Juan Carlos Salatino (1936-2023) fue un dibujante y pintor argentino que participó de movidas espirituales que rozaron la ufología y otras experiencias espirituales. Su hija Luz, una escéptica profesora de Biología, cuenta aquí, con infinita delicadeza, quién fue su padre a través de recuerdos, fotos familiares y obras. ¿Qué más podemos saber de un artista que creía en un Jesús cósmico? Mucho más de lo que sugieren nuestros prejuicios.
PROLEGÓMENOS DEL EDITOR
Si te ofrecen una caja llena de libros antiguos de ovnis ¿la aceptarías? ¿Cómo negarse a revisarla y buscar entre esos títulos algún tesoro perdido? La profesora de Biología Luz Salatino (*), me contó un amigo que tenemos en común, el biólogo Leonardo Martín González Galli, tenía una caja llena de libros antiguos de ovnis que no iba a leer. Habían pertenecido a su padre, Juan Carlos, y quería que pasaran a manos de alguien que los pudiera aprovechar. Acepté la donación pero le dije que necesitaba conocer la historia de su papá ufólogo. “Papá ufólogo”. Bueno, ya saben: los rótulos son mezquinos.

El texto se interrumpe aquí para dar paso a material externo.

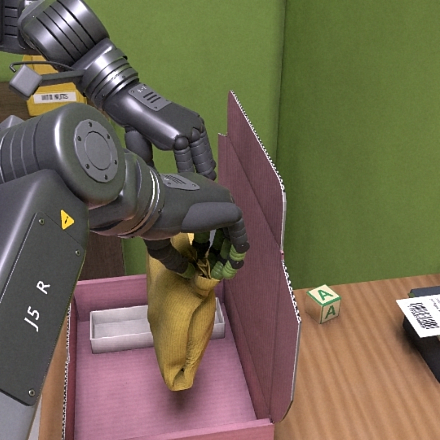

¿Cómo y por qué llegó un joven artista porteño a interesarse por seres extraterrestres? Luz, hija de Juan Carlos Salatino (1936-2023), intenta reconstruir aquí la biografía de “alguien que nunca fue para mí un padre convencional, con todo lo malo y lo bueno que eso implica; pero nunca me había cuestionado mucho cómo llegó él, un hijo de un obrero inmigrante italiano y una ama de casa, nacido entre guerras, a tener una biblioteca de esa naturaleza”.
Después de nuestro encuentro para hablar sobre Juan Carlos empezaron a surgir nombres familiares. Juan Carlos había acompañado a Pedro Romaniuk, llegando a ilustrar alguna tapa de libro, y fue íntimo amigo de Juana Queralt, una mujer amorosa a quien conocí en 1998, cuando empecé a reconstruir la historia del grupo Radar-1. Juana había sido muy amiga de Guillermo Romeu, fundador de una experiencia evangélico-plativolista que terminó mal.

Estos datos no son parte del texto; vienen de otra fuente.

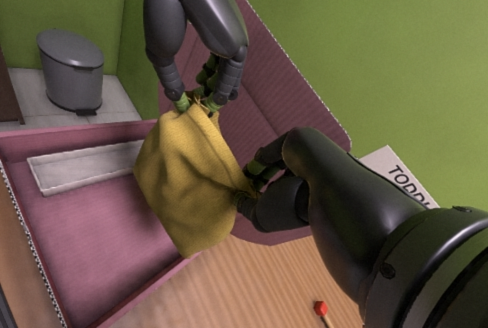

Le hice notar a Luz que la figura de su padre podía trascender a su propia familia. Más allá de las lógicas dificultades para poder dar ciertas precisiones sobre su derrotero, ella intenta algo que pocos conseguimos: tratar de comprender a su propio padre. Entre los rasgos de la personalidad y el espectro de motivaciones que impulsaron a Juan Carlos, Luz concluye:
Para mi viejo, una especie de Giordano Bruno posmoderno, un único mundo con seres inteligentes no era suficiente ¡debía haber más!”.

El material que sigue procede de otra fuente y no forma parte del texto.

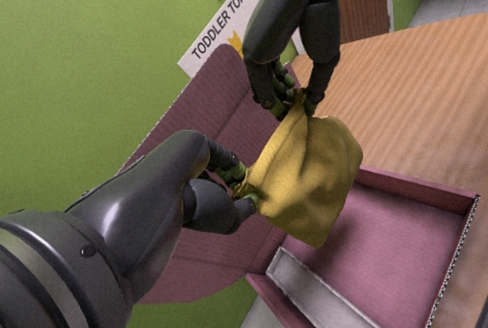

Luz Salatino reunió detalles de su vida y los ilumina con cariño, sabiduría y comprensión. ¿Qué más se puede esperar de una hija? A veces, mucho más que amor.
Por Luz Salatino (*)
Cuatro hermanos en un departamento del barrio de Villa Urquiza abriendo cajas, armando otras, sacando polvo y moviendo muebles. Hurgando en la vida de un padre que acababa de dejar este plano de la existencia (cómo podría haber dicho él); luego de una vida que aquí, yo, una de sus hijas, estoy tratando de reconstruir.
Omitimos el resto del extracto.